Understanding how our immune system responds to other viral fragments
might reveal clues as to which family the new virus belongs to, says
Pamela Vallely at the University of Manchester, UK. "If we'd have had
this test during the HIV outbreak in the 1980s, it would have given us
a clue for where to be looking to find out more about the virus," she
says. "It's a really exciting technique."
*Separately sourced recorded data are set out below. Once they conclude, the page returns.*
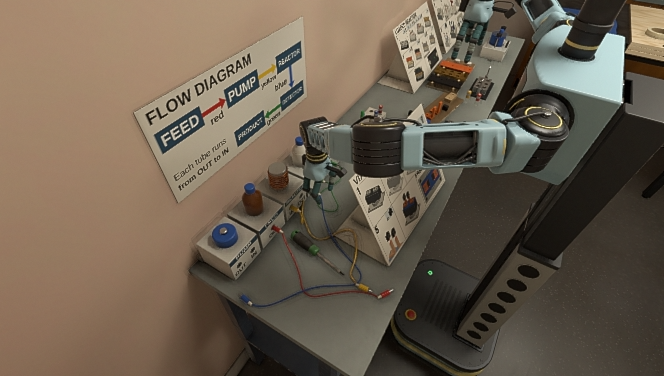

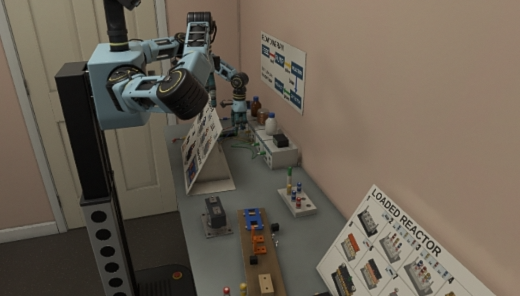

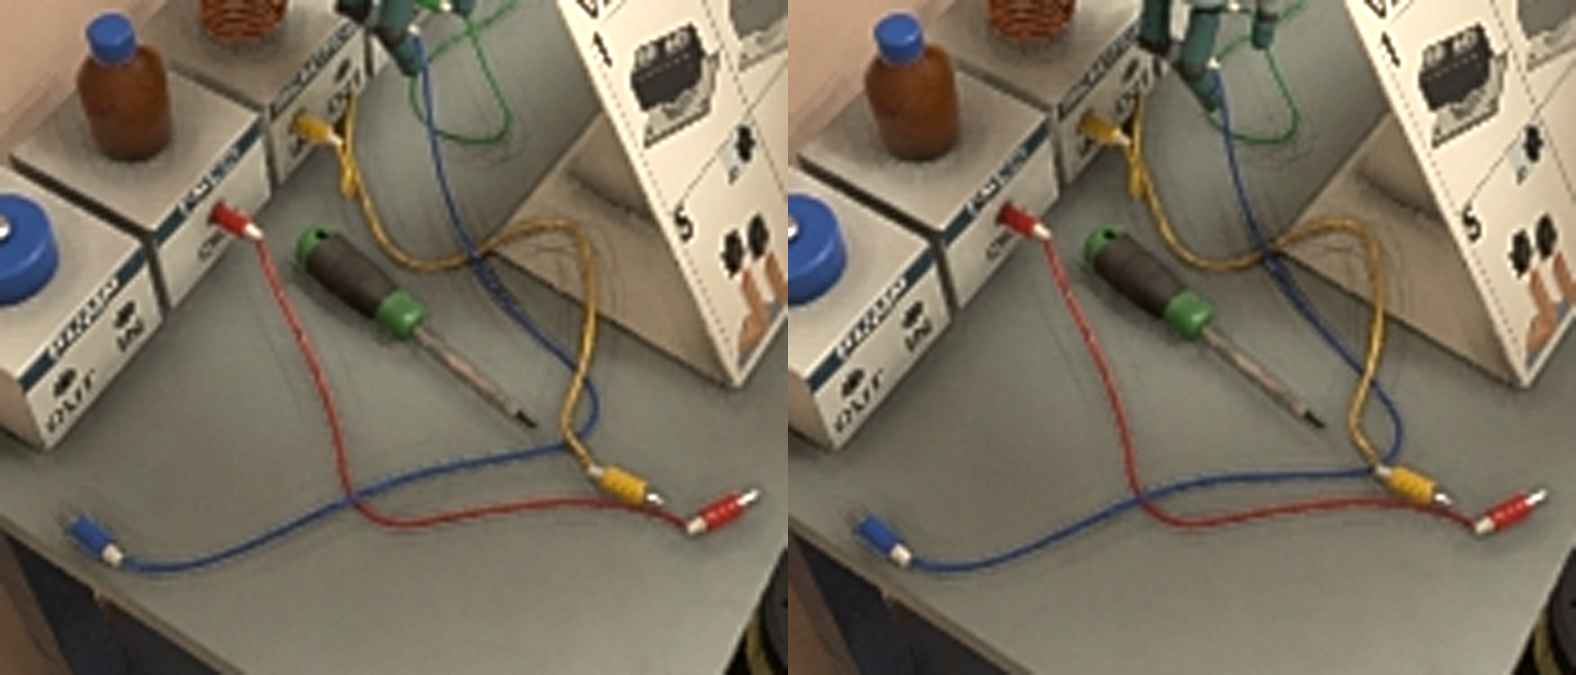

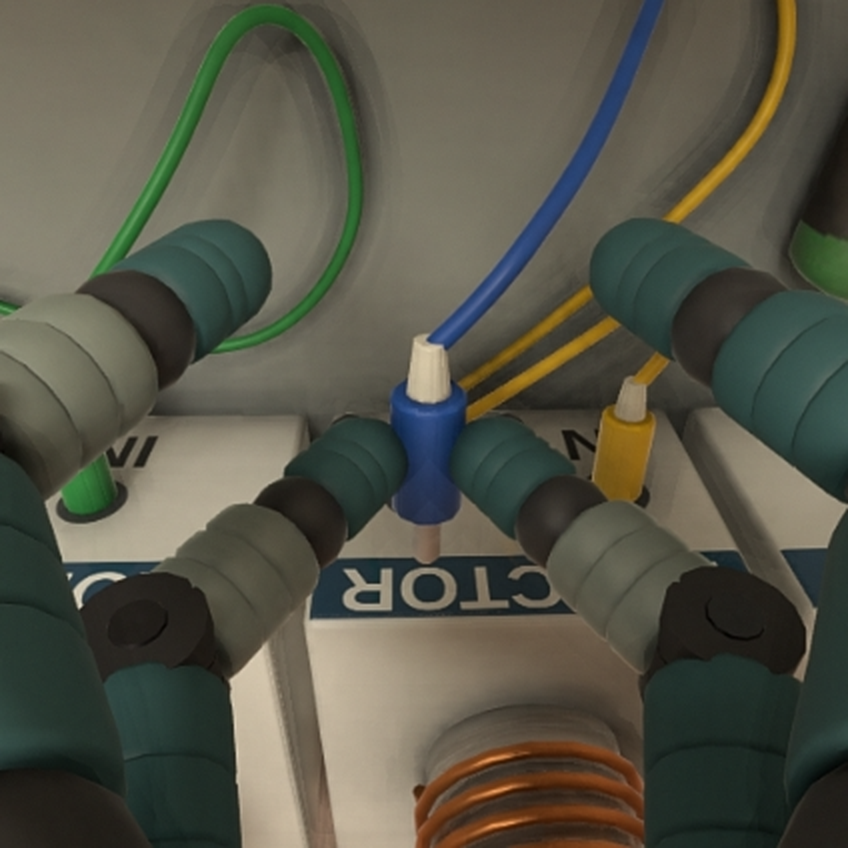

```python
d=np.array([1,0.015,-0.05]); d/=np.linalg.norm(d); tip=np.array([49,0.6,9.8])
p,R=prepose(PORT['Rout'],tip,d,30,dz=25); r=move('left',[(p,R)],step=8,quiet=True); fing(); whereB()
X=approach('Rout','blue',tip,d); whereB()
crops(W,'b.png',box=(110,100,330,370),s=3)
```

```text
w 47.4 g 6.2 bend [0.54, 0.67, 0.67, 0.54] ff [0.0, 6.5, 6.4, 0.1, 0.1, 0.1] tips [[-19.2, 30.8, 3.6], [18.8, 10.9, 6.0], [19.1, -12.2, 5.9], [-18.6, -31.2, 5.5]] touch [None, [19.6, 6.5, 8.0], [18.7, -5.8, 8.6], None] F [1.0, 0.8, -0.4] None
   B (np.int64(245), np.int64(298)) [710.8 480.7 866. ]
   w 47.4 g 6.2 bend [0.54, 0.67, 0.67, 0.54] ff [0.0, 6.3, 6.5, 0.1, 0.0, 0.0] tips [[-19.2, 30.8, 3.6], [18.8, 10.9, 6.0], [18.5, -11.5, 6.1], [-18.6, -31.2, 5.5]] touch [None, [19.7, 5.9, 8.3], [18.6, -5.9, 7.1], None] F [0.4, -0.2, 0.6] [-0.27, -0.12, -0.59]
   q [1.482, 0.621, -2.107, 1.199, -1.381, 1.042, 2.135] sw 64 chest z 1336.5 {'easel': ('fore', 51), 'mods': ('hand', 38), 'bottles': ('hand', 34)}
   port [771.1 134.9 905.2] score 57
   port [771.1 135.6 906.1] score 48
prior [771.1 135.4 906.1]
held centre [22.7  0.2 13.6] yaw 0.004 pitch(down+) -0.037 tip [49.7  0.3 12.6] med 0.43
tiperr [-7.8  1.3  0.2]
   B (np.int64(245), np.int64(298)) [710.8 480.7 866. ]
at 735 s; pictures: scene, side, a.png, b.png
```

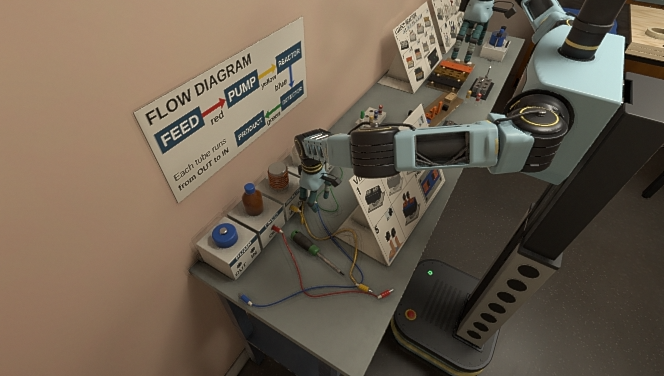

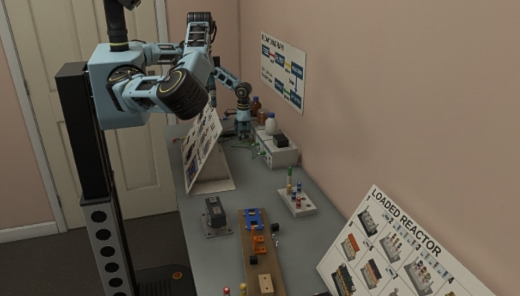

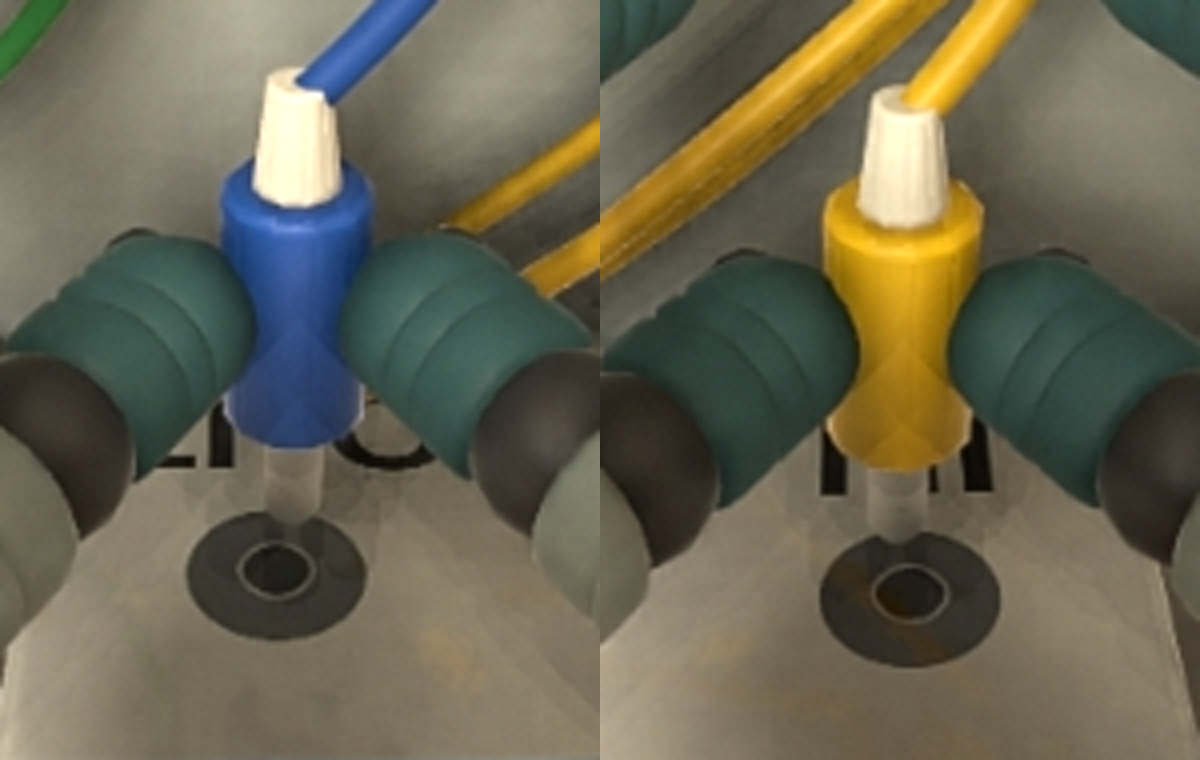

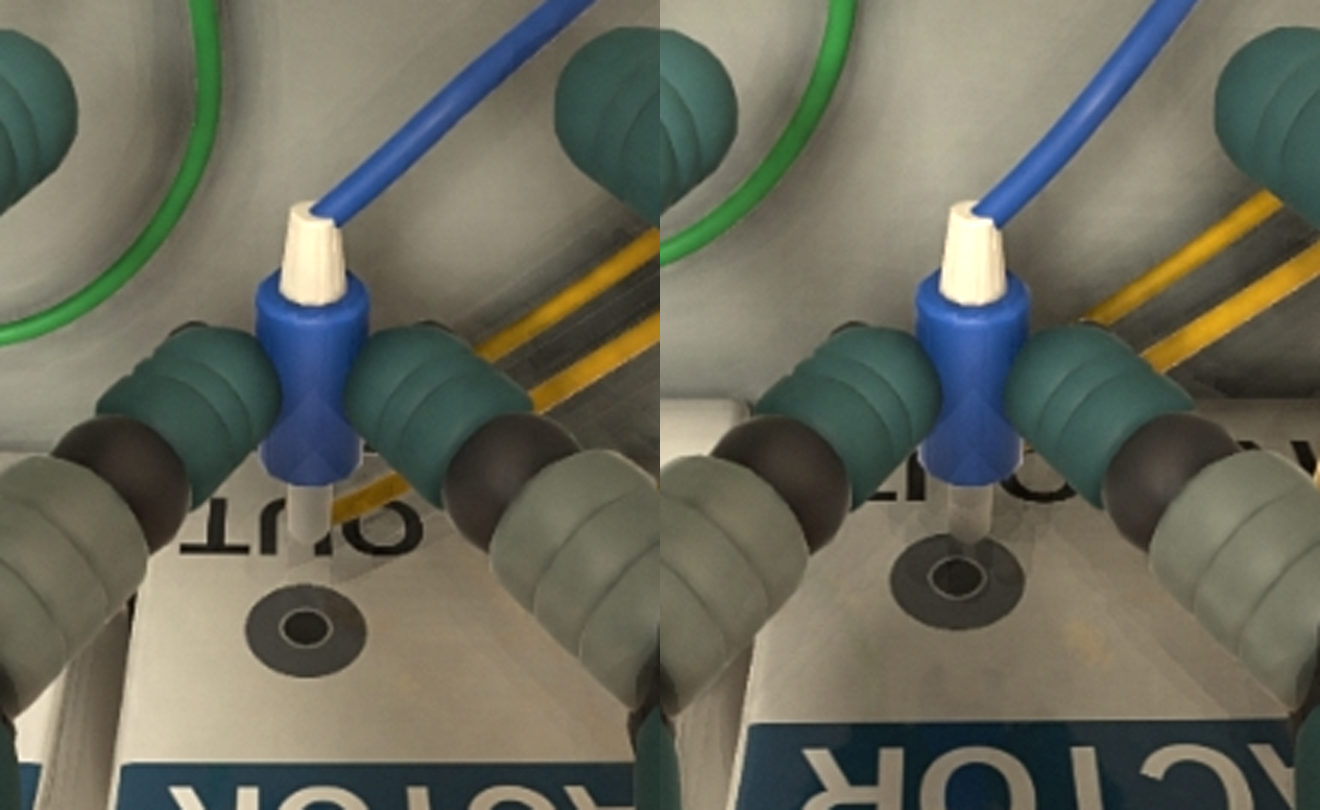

As well as playing an investigative role in outbreaks, VirScan could
also offer a way to investigate whether viruses are involved in
disorders that aren't well understood. For example, Elledge's team
will be collaborating with another group to test people with chronic
fatigue syndrome, to see if they might have been infected with any of
the same viruses.

"Multiple sclerosis is usually wheeled out as being linked to a
virus," adds Vallely. "You could check."

Down on the farm

The team used the test to screen blood samples from 569 people from
four countries – the US, South Africa, Thailand and Peru. As you might
expect, adults appeared to have encountered more viruses than
children. Each person had been infected with an average of 10 viruses
over their lifetime.

Matthews thinks it would be worth extending the screen to animal
populations. He envisages screening wild populations of animals
thought to be linked to emerging diseases. "You could test the wild
bat population to get a good idea of what viruses are out there," he
says.

At the same time, farm animals could be comprehensively screened.
Farmers that are able to identify viruses affecting the health or
yields of their herds might be able to halt the spread of those
viruses, says Matthews.

"It is a fantastic piece of work and will be very, very useful," he says.